Pizango, who was a teacher in his village of 210 residents before becoming chairman of his lobby group, said there is no more mahogany for the men of his village to build canoes or the walls of thatched-roof houses. He said logging is changing the social structure of isolated communities like his — a 10-hour boat trip down the Paranapura river to the nearest town.

But the invasion of loggers is far worse for the tribes who live in "voluntary isolation" and who are continually pushed deeper into the reservations.

In the past, contact with outsiders brought devastating diseases.

Rough estimates say they number from 2,000 to 10,000, but even Indians keep their distance for fear of infecting them. Most of what is known about these nomadic people is from their abandoned campsites.

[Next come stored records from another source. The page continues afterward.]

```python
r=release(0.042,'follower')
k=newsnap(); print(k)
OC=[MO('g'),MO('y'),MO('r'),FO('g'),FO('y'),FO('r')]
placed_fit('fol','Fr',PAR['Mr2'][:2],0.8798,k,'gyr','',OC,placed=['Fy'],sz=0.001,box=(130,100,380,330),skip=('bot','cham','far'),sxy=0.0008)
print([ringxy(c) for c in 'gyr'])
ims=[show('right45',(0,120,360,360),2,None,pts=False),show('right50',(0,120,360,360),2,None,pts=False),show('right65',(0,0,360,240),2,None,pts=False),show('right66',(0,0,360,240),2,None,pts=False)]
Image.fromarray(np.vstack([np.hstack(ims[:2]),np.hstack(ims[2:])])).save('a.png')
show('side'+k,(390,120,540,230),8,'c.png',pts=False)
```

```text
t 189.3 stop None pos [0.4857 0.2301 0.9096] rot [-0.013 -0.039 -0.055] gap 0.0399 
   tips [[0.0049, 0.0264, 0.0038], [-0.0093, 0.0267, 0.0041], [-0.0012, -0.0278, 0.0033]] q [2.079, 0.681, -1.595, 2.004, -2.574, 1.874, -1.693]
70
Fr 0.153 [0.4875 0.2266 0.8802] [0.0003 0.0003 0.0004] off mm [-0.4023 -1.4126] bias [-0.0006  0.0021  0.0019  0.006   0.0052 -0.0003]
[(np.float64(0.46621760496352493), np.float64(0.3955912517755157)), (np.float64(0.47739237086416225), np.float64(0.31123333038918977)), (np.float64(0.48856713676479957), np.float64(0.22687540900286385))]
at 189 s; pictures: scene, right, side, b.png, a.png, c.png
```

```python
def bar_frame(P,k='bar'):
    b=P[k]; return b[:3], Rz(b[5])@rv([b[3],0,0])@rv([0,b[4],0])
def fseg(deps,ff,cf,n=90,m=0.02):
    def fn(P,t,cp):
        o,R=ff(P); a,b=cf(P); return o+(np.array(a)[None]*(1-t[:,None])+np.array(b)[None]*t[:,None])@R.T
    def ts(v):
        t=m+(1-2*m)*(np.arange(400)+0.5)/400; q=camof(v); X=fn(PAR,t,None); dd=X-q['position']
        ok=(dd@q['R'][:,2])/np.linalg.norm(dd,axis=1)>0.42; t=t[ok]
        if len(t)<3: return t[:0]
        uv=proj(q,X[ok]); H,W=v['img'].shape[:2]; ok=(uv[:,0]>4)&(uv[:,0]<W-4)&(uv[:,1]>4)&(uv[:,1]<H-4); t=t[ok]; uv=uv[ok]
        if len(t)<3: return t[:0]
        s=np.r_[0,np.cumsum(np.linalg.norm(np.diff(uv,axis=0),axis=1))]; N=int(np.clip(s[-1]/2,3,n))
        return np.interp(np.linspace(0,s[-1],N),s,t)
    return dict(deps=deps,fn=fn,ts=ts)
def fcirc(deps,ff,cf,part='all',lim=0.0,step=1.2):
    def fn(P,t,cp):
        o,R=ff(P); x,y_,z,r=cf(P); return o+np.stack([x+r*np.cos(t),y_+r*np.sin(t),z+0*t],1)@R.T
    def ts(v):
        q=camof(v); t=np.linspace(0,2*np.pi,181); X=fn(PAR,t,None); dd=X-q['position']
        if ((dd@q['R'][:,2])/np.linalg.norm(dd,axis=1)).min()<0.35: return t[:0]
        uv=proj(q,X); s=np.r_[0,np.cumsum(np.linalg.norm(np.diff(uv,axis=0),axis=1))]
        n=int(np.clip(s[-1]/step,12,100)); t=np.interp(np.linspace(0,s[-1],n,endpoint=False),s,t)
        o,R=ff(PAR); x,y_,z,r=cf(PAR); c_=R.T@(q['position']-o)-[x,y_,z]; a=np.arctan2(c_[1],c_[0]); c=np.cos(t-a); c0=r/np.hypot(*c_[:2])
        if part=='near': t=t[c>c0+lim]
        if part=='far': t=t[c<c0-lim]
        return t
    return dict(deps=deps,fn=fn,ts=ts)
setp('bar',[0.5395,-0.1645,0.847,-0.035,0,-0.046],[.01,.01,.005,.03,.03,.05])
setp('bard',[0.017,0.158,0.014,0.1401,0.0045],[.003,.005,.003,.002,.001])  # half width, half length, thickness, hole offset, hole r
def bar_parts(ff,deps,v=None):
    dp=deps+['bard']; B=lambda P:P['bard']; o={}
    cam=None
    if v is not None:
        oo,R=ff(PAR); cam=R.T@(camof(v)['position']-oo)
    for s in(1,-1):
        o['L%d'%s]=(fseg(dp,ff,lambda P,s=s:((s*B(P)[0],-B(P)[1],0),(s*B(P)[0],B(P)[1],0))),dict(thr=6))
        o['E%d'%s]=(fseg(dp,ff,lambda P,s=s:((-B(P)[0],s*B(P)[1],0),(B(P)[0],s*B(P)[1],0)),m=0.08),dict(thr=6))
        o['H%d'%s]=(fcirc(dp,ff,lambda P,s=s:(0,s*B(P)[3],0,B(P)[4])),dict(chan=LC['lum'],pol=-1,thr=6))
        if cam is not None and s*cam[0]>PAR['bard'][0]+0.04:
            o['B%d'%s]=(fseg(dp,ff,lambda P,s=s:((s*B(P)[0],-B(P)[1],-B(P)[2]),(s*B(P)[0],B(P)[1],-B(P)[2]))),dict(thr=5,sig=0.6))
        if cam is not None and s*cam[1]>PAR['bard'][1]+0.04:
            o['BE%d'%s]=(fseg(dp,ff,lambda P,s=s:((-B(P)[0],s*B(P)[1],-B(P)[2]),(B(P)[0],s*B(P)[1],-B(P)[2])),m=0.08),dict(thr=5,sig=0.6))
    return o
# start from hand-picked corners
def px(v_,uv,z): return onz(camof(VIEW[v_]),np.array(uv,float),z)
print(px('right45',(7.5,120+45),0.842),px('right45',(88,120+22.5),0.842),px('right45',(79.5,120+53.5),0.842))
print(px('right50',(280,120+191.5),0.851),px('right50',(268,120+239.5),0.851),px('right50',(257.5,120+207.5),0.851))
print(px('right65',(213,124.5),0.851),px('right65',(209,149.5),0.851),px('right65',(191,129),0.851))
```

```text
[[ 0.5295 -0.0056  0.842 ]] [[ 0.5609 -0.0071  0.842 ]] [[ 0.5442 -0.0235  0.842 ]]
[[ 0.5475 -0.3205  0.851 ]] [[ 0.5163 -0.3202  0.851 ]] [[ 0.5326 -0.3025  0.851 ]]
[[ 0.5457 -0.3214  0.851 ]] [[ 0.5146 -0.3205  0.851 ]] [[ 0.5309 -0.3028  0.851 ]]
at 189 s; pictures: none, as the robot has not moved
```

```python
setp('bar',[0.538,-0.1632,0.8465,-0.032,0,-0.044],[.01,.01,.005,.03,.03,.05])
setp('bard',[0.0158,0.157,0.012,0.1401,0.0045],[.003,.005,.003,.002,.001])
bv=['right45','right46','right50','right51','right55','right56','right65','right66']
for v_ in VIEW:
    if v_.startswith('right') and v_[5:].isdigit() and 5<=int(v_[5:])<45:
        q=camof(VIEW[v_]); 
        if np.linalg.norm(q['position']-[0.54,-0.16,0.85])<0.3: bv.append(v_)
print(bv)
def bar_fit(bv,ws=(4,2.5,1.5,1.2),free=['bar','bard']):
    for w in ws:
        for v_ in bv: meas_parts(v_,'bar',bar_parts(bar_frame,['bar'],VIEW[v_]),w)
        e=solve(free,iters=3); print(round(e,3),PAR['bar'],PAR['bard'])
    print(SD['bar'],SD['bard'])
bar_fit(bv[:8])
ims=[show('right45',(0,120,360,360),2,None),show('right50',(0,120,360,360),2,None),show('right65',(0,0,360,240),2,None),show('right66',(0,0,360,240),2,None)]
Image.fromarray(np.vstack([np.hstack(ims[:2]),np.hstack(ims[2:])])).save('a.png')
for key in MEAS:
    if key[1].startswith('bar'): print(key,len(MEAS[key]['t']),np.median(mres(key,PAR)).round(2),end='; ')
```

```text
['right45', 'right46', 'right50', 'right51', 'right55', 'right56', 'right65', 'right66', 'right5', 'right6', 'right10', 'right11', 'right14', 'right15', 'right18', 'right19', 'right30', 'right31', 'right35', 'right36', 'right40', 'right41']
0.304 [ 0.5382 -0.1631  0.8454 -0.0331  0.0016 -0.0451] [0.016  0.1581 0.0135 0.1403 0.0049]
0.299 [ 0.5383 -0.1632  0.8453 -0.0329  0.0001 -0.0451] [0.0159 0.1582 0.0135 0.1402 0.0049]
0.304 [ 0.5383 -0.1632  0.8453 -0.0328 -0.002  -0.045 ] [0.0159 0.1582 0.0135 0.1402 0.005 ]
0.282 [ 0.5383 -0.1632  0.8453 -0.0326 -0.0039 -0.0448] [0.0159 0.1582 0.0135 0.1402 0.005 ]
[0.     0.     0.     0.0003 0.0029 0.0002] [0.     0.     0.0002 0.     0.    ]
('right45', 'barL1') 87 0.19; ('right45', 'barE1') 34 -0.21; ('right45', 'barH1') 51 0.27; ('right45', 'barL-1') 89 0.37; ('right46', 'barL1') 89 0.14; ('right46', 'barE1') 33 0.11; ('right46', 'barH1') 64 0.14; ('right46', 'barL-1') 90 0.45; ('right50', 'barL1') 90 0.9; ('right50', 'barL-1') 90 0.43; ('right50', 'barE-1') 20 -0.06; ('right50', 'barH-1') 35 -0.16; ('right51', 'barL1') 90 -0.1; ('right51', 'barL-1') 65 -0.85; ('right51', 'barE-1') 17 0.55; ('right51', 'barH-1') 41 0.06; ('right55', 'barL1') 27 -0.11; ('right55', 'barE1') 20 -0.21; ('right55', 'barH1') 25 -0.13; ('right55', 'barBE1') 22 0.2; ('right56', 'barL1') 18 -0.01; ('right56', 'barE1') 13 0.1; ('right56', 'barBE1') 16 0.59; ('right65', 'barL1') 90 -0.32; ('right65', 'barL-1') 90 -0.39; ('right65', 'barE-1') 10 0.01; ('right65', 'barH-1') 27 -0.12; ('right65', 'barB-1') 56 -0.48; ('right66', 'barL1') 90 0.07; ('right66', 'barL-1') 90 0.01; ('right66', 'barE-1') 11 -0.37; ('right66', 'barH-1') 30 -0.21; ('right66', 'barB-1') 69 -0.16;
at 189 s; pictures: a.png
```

Protecting tree species sooner
Environmentalists say mahogany has been depleted to "commercial extinction" in parts of Peru, Ecuador and Colombia, meaning the concentration of trees is so thin they are not worth harvesting. But mahogany has a wide range, and is not threatened with biological extinction.

Until now, CITES has been cautious about big-money issues, such fisheries and timber, focusing instead on species like the tiger and elephant that could vanish completely. It took 10 years after South American mahogany was first raised as a vulnerable tree before it came under CITES regulation.

CITES Secretary General Willem Wijstekers acknowledges that was a mistake.

"Timber species that have been included in CITES so far were at a far too late stage," he told the conference's ceremonial opening on Sunday.

Later during the conference, delegations will vote on a proposal to protect Spanish cedar, a tree grown across much of South America used for furniture and the aromatic lining of humidors.

"Now is the time for cedars," said O'Brien. "If mahogany had been listed when it was first suggested, we would have a lot more trees than we do now."